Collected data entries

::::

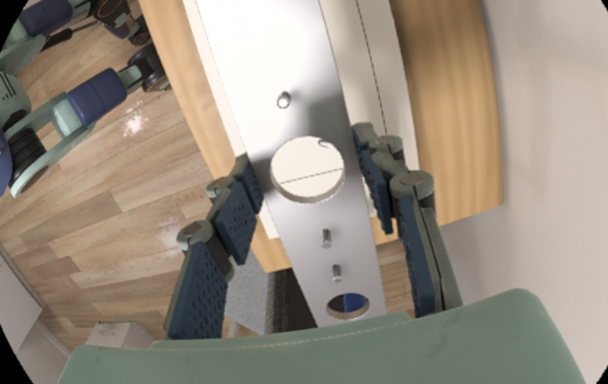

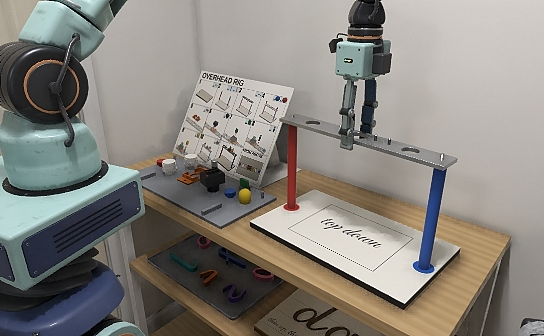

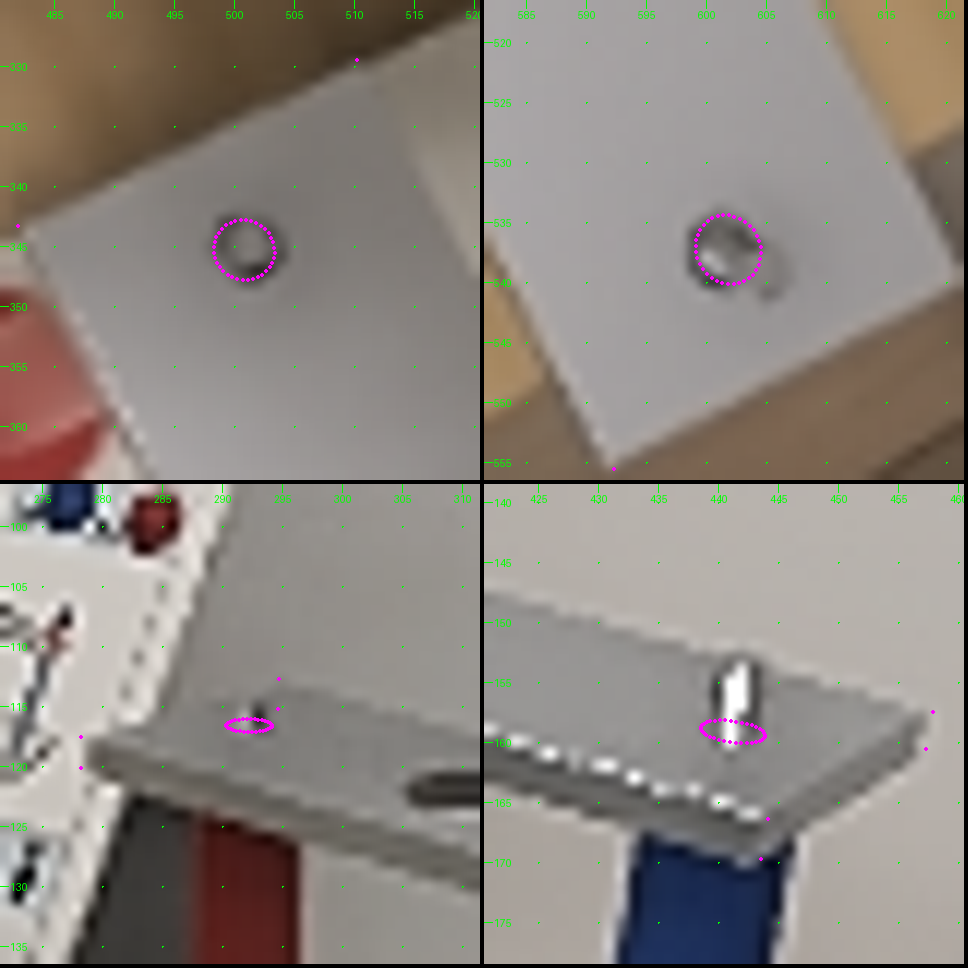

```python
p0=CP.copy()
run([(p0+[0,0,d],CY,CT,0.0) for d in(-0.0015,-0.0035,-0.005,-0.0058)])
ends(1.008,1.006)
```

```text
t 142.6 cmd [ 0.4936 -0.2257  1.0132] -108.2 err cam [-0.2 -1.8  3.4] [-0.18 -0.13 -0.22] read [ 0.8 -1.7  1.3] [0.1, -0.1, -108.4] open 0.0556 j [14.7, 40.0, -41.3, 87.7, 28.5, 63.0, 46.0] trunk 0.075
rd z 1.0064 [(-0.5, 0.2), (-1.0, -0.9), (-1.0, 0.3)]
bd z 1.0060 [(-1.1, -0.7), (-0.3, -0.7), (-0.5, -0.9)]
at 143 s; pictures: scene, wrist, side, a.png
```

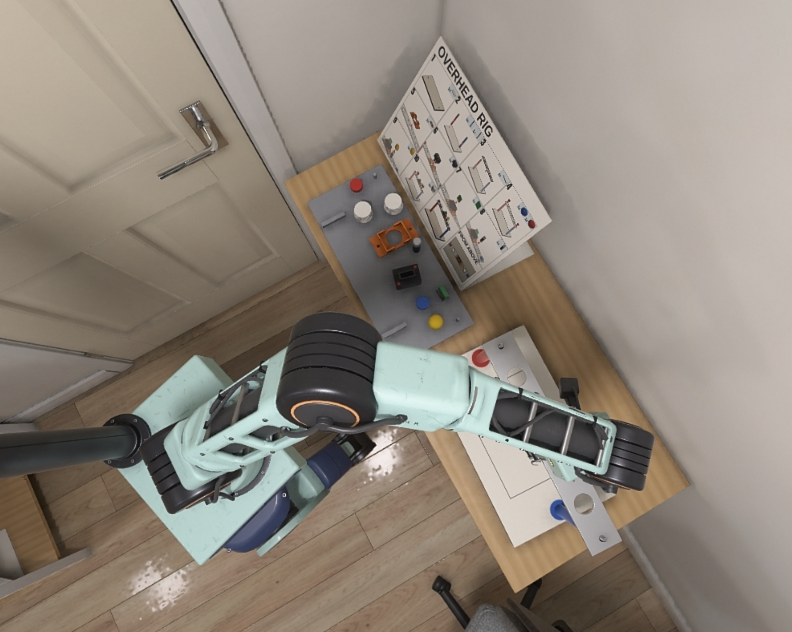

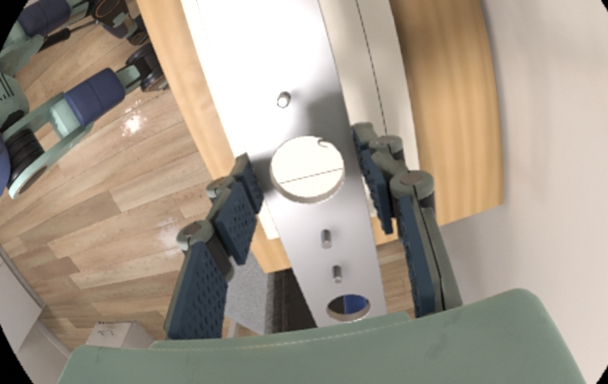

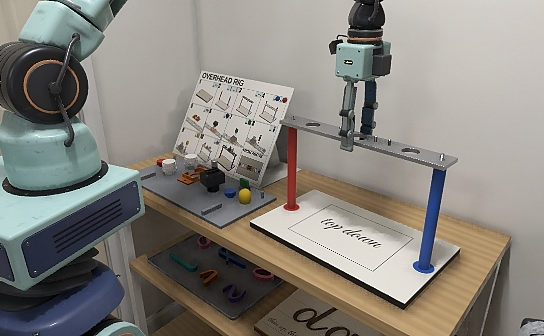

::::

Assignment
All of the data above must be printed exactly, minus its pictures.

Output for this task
```python
p0=CP.copy()
run([(p0+[0,0,d],CY,CT,0.0) for d in(-0.0015,-0.0035,-0.005,-0.0058)])
ends(1.008,1.006)
```

```text
t 142.6 cmd [ 0.4936 -0.2257  1.0132] -108.2 err cam [-0.2 -1.8  3.4] [-0.18 -0.13 -0.22] read [ 0.8 -1.7  1.3] [0.1, -0.1, -108.4] open 0.0556 j [14.7, 40.0, -41.3, 87.7, 28.5, 63.0, 46.0] trunk 0.075
rd z 1.0064 [(-0.5, 0.2), (-1.0, -0.9), (-1.0, 0.3)]
bd z 1.0060 [(-1.1, -0.7), (-0.3, -0.7), (-0.5, -0.9)]
at 143 s; pictures: scene, wrist, side, a.png
```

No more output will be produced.